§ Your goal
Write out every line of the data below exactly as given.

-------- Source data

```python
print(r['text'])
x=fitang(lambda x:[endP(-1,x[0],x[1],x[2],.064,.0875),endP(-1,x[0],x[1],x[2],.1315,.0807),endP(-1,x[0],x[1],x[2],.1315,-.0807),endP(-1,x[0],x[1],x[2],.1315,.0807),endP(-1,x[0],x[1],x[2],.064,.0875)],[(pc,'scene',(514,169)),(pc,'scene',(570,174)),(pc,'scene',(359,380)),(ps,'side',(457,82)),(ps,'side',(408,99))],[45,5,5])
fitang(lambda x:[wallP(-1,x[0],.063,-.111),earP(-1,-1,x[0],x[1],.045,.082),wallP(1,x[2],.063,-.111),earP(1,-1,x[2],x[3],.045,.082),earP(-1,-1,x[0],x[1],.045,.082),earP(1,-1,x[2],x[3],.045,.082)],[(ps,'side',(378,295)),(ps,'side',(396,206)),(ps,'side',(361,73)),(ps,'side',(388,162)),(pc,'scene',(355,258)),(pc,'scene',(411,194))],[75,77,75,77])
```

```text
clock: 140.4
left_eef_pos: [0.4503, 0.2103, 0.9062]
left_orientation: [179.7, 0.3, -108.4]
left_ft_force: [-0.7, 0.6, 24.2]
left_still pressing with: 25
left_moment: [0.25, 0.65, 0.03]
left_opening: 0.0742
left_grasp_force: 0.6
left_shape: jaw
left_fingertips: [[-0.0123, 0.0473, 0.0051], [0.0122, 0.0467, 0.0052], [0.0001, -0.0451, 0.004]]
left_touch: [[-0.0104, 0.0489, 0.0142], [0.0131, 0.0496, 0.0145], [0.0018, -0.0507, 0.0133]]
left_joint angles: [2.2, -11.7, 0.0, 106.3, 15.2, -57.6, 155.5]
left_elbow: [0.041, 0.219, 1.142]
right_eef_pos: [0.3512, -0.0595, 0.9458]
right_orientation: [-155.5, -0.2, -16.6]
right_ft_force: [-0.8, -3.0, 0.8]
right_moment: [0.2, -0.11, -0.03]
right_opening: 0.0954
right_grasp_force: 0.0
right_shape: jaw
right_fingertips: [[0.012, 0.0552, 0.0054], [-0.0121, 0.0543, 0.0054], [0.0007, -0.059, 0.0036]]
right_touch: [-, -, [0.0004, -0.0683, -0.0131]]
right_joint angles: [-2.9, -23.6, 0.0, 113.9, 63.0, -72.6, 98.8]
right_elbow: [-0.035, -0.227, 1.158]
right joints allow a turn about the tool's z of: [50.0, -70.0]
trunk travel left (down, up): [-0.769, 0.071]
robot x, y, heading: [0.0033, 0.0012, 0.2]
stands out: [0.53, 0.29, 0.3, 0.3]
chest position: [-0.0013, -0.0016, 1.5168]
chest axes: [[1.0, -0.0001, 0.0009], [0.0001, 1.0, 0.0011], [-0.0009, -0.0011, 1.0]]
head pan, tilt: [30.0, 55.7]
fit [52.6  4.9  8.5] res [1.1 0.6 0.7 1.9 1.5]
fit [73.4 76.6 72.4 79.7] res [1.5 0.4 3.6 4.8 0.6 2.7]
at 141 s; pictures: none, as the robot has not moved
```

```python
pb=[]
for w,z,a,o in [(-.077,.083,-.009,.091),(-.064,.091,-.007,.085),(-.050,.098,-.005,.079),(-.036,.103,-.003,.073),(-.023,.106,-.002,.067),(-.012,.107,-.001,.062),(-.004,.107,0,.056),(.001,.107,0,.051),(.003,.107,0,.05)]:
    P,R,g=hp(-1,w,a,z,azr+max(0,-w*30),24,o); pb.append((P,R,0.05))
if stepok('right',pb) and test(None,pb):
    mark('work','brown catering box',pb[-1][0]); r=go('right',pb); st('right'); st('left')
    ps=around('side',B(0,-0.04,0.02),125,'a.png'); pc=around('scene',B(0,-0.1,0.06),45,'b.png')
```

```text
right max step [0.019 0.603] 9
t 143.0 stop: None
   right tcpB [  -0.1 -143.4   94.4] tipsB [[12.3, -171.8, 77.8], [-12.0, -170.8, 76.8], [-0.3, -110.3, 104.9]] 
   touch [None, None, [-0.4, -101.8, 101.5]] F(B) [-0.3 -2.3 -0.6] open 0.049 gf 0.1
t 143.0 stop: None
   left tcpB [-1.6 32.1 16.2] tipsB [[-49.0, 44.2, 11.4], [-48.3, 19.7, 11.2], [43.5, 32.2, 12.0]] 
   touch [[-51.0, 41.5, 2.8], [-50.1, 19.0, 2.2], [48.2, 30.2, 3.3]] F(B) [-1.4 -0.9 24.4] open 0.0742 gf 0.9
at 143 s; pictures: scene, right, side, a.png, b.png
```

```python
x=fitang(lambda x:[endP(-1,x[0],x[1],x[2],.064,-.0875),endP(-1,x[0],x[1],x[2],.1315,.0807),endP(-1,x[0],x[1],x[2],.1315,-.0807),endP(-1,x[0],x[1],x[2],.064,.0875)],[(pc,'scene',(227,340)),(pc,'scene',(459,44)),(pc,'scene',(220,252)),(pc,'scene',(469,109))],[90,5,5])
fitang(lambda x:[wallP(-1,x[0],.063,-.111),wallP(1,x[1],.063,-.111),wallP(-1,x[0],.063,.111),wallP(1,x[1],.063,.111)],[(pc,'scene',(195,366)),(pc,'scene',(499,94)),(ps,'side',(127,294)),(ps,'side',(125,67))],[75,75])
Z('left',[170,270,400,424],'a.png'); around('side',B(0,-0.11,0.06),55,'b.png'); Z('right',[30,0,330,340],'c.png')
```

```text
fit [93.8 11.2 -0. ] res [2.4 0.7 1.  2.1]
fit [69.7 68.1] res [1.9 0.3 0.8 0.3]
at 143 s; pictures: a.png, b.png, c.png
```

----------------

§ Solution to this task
```python
print(r['text'])
x=fitang(lambda x:[endP(-1,x[0],x[1],x[2],.064,.0875),endP(-1,x[0],x[1],x[2],.1315,.0807),endP(-1,x[0],x[1],x[2],.1315,-.0807),endP(-1,x[0],x[1],x[2],.1315,.0807),endP(-1,x[0],x[1],x[2],.064,.0875)],[(pc,'scene',(514,169)),(pc,'scene',(570,174)),(pc,'scene',(359,380)),(ps,'side',(457,82)),(ps,'side',(408,99))],[45,5,5])
fitang(lambda x:[wallP(-1,x[0],.063,-.111),earP(-1,-1,x[0],x[1],.045,.082),wallP(1,x[2],.063,-.111),earP(1,-1,x[2],x[3],.045,.082),earP(-1,-1,x[0],x[1],.045,.082),earP(1,-1,x[2],x[3],.045,.082)],[(ps,'side',(378,295)),(ps,'side',(396,206)),(ps,'side',(361,73)),(ps,'side',(388,162)),(pc,'scene',(355,258)),(pc,'scene',(411,194))],[75,77,75,77])
```

```text
clock: 140.4
left_eef_pos: [0.4503, 0.2103, 0.9062]
left_orientation: [179.7, 0.3, -108.4]
left_ft_force: [-0.7, 0.6, 24.2]
left_still pressing with: 25
left_moment: [0.25, 0.65, 0.03]
left_opening: 0.0742
left_grasp_force: 0.6
left_shape: jaw
left_fingertips: [[-0.0123, 0.0473, 0.0051], [0.0122, 0.0467, 0.0052], [0.0001, -0.0451, 0.004]]
left_touch: [[-0.0104, 0.0489, 0.0142], [0.0131, 0.0496, 0.0145], [0.0018, -0.0507, 0.0133]]
left_joint angles: [2.2, -11.7, 0.0, 106.3, 15.2, -57.6, 155.5]
left_elbow: [0.041, 0.219, 1.142]
right_eef_pos: [0.3512, -0.0595, 0.9458]
right_orientation: [-155.5, -0.2, -16.6]
right_ft_force: [-0.8, -3.0, 0.8]
right_moment: [0.2, -0.11, -0.03]
right_opening: 0.0954
right_grasp_force: 0.0
right_shape: jaw
right_fingertips: [[0.012, 0.0552, 0.0054], [-0.0121, 0.0543, 0.0054], [0.0007, -0.059, 0.0036]]
right_touch: [-, -, [0.0004, -0.0683, -0.0131]]
right_joint angles: [-2.9, -23.6, 0.0, 113.9, 63.0, -72.6, 98.8]
right_elbow: [-0.035, -0.227, 1.158]
right joints allow a turn about the tool's z of: [50.0, -70.0]
trunk travel left (down, up): [-0.769, 0.071]
robot x, y, heading: [0.0033, 0.0012, 0.2]
stands out: [0.53, 0.29, 0.3, 0.3]
chest position: [-0.0013, -0.0016, 1.5168]
chest axes: [[1.0, -0.0001, 0.0009], [0.0001, 1.0, 0.0011], [-0.0009, -0.0011, 1.0]]
head pan, tilt: [30.0, 55.7]
fit [52.6  4.9  8.5] res [1.1 0.6 0.7 1.9 1.5]
fit [73.4 76.6 72.4 79.7] res [1.5 0.4 3.6 4.8 0.6 2.7]
at 141 s; pictures: none, as the robot has not moved
```

```python
pb=[]
for w,z,a,o in [(-.077,.083,-.009,.091),(-.064,.091,-.007,.085),(-.050,.098,-.005,.079),(-.036,.103,-.003,.073),(-.023,.106,-.002,.067),(-.012,.107,-.001,.062),(-.004,.107,0,.056),(.001,.107,0,.051),(.003,.107,0,.05)]:
    P,R,g=hp(-1,w,a,z,azr+max(0,-w*30),24,o); pb.append((P,R,0.05))
if stepok('right',pb) and test(None,pb):
    mark('work','brown catering box',pb[-1][0]); r=go('right',pb); st('right'); st('left')
    ps=around('side',B(0,-0.04,0.02),125,'a.png'); pc=around('scene',B(0,-0.1,0.06),45,'b.png')
```

```text
right max step [0.019 0.603] 9
t 143.0 stop: None
   right tcpB [  -0.1 -143.4   94.4] tipsB [[12.3, -171.8, 77.8], [-12.0, -170.8, 76.8], [-0.3, -110.3, 104.9]] 
   touch [None, None, [-0.4, -101.8, 101.5]] F(B) [-0.3 -2.3 -0.6] open 0.049 gf 0.1
t 143.0 stop: None
   left tcpB [-1.6 32.1 16.2] tipsB [[-49.0, 44.2, 11.4], [-48.3, 19.7, 11.2], [43.5, 32.2, 12.0]] 
   touch [[-51.0, 41.5, 2.8], [-50.1, 19.0, 2.2], [48.2, 30.2, 3.3]] F(B) [-1.4 -0.9 24.4] open 0.0742 gf 0.9
at 143 s; pictures: scene, right, side, a.png, b.png
```

```python
x=fitang(lambda x:[endP(-1,x[0],x[1],x[2],.064,-.0875),endP(-1,x[0],x[1],x[2],.1315,.0807),endP(-1,x[0],x[1],x[2],.1315,-.0807),endP(-1,x[0],x[1],x[2],.064,.0875)],[(pc,'scene',(227,340)),(pc,'scene',(459,44)),(pc,'scene',(220,252)),(pc,'scene',(469,109))],[90,5,5])
fitang(lambda x:[wallP(-1,x[0],.063,-.111),wallP(1,x[1],.063,-.111),wallP(-1,x[0],.063,.111),wallP(1,x[1],.063,.111)],[(pc,'scene',(195,366)),(pc,'scene',(499,94)),(ps,'side',(127,294)),(ps,'side',(125,67))],[75,75])
Z('left',[170,270,400,424],'a.png'); around('side',B(0,-0.11,0.06),55,'b.png'); Z('right',[30,0,330,340],'c.png')
```

```text
fit [93.8 11.2 -0. ] res [2.4 0.7 1.  2.1]
fit [69.7 68.1] res [1.9 0.3 0.8 0.3]
at 143 s; pictures: a.png, b.png, c.png
```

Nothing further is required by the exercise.